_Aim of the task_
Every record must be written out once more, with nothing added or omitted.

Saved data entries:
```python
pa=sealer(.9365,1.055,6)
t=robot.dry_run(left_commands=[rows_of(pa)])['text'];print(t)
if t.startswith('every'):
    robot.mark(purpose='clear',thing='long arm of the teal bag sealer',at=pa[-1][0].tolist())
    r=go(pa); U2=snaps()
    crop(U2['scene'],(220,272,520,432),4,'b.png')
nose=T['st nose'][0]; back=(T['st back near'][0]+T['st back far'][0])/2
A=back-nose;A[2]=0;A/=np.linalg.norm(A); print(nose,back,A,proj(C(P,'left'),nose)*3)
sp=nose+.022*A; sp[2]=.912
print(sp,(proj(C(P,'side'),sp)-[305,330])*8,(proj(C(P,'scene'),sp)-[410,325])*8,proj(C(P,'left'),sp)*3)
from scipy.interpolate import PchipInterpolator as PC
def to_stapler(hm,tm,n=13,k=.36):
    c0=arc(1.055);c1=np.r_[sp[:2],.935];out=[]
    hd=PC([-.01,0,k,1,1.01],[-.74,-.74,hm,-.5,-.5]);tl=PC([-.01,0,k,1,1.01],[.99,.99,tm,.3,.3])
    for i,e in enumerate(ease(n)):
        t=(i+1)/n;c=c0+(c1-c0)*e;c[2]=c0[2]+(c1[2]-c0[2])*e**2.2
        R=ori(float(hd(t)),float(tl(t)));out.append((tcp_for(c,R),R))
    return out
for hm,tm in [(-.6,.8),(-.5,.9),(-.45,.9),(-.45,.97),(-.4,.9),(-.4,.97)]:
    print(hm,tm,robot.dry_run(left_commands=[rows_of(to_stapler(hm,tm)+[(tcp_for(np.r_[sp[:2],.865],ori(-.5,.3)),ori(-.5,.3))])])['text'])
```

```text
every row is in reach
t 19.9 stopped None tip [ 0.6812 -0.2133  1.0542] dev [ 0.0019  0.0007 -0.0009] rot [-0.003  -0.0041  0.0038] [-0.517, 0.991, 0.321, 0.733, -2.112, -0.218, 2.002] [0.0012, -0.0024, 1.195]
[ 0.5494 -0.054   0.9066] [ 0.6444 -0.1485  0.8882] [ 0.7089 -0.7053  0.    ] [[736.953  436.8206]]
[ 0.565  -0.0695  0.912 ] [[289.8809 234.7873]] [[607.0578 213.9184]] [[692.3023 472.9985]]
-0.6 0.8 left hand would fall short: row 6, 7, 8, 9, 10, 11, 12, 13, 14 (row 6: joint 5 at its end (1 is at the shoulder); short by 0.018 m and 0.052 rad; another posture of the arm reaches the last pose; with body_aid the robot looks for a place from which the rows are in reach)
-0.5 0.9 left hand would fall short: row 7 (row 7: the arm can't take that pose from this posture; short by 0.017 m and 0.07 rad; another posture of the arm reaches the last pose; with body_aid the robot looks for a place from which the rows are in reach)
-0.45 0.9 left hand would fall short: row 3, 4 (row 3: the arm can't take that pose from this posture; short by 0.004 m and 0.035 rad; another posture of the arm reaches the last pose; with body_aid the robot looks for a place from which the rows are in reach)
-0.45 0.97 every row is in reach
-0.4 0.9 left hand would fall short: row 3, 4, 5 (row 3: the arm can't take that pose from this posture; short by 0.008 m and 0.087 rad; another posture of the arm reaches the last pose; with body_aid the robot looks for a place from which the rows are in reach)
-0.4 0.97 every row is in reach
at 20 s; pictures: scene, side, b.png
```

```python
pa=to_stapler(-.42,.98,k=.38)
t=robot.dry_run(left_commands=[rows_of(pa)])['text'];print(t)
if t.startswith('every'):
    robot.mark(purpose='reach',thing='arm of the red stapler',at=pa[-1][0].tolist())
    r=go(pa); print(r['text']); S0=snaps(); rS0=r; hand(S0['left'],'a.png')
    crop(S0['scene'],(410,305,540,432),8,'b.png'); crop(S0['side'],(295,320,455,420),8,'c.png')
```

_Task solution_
```python
pa=sealer(.9365,1.055,6)
t=robot.dry_run(left_commands=[rows_of(pa)])['text'];print(t)
if t.startswith('every'):
    robot.mark(purpose='clear',thing='long arm of the teal bag sealer',at=pa[-1][0].tolist())
    r=go(pa); U2=snaps()
    crop(U2['scene'],(220,272,520,432),4,'b.png')
nose=T['st nose'][0]; back=(T['st back near'][0]+T['st back far'][0])/2
A=back-nose;A[2]=0;A/=np.linalg.norm(A); print(nose,back,A,proj(C(P,'left'),nose)*3)
sp=nose+.022*A; sp[2]=.912
print(sp,(proj(C(P,'side'),sp)-[305,330])*8,(proj(C(P,'scene'),sp)-[410,325])*8,proj(C(P,'left'),sp)*3)
from scipy.interpolate import PchipInterpolator as PC
def to_stapler(hm,tm,n=13,k=.36):
    c0=arc(1.055);c1=np.r_[sp[:2],.935];out=[]
    hd=PC([-.01,0,k,1,1.01],[-.74,-.74,hm,-.5,-.5]);tl=PC([-.01,0,k,1,1.01],[.99,.99,tm,.3,.3])
    for i,e in enumerate(ease(n)):
        t=(i+1)/n;c=c0+(c1-c0)*e;c[2]=c0[2]+(c1[2]-c0[2])*e**2.2
        R=ori(float(hd(t)),float(tl(t)));out.append((tcp_for(c,R),R))
    return out
for hm,tm in [(-.6,.8),(-.5,.9),(-.45,.9),(-.45,.97),(-.4,.9),(-.4,.97)]:
    print(hm,tm,robot.dry_run(left_commands=[rows_of(to_stapler(hm,tm)+[(tcp_for(np.r_[sp[:2],.865],ori(-.5,.3)),ori(-.5,.3))])])['text'])
```

```text
every row is in reach
t 19.9 stopped None tip [ 0.6812 -0.2133  1.0542] dev [ 0.0019  0.0007 -0.0009] rot [-0.003  -0.0041  0.0038] [-0.517, 0.991, 0.321, 0.733, -2.112, -0.218, 2.002] [0.0012, -0.0024, 1.195]
[ 0.5494 -0.054   0.9066] [ 0.6444 -0.1485  0.8882] [ 0.7089 -0.7053  0.    ] [[736.953  436.8206]]
[ 0.565  -0.0695  0.912 ] [[289.8809 234.7873]] [[607.0578 213.9184]] [[692.3023 472.9985]]
-0.6 0.8 left hand would fall short: row 6, 7, 8, 9, 10, 11, 12, 13, 14 (row 6: joint 5 at its end (1 is at the shoulder); short by 0.018 m and 0.052 rad; another posture of the arm reaches the last pose; with body_aid the robot looks for a place from which the rows are in reach)
-0.5 0.9 left hand would fall short: row 7 (row 7: the arm can't take that pose from this posture; short by 0.017 m and 0.07 rad; another posture of the arm reaches the last pose; with body_aid the robot looks for a place from which the rows are in reach)
-0.45 0.9 left hand would fall short: row 3, 4 (row 3: the arm can't take that pose from this posture; short by 0.004 m and 0.035 rad; another posture of the arm reaches the last pose; with body_aid the robot looks for a place from which the rows are in reach)
-0.45 0.97 every row is in reach
-0.4 0.9 left hand would fall short: row 3, 4, 5 (row 3: the arm can't take that pose from this posture; short by 0.008 m and 0.087 rad; another posture of the arm reaches the last pose; with body_aid the robot looks for a place from which the rows are in reach)
-0.4 0.97 every row is in reach
at 20 s; pictures: scene, side, b.png
```

```python
pa=to_stapler(-.42,.98,k=.38)
t=robot.dry_run(left_commands=[rows_of(pa)])['text'];print(t)
if t.startswith('every'):
    robot.mark(purpose='reach',thing='arm of the red stapler',at=pa[-1][0].tolist())
    r=go(pa); print(r['text']); S0=snaps(); rS0=r; hand(S0['left'],'a.png')
    crop(S0['scene'],(410,305,540,432),8,'b.png'); crop(S0['side'],(295,320,455,420),8,'c.png')
```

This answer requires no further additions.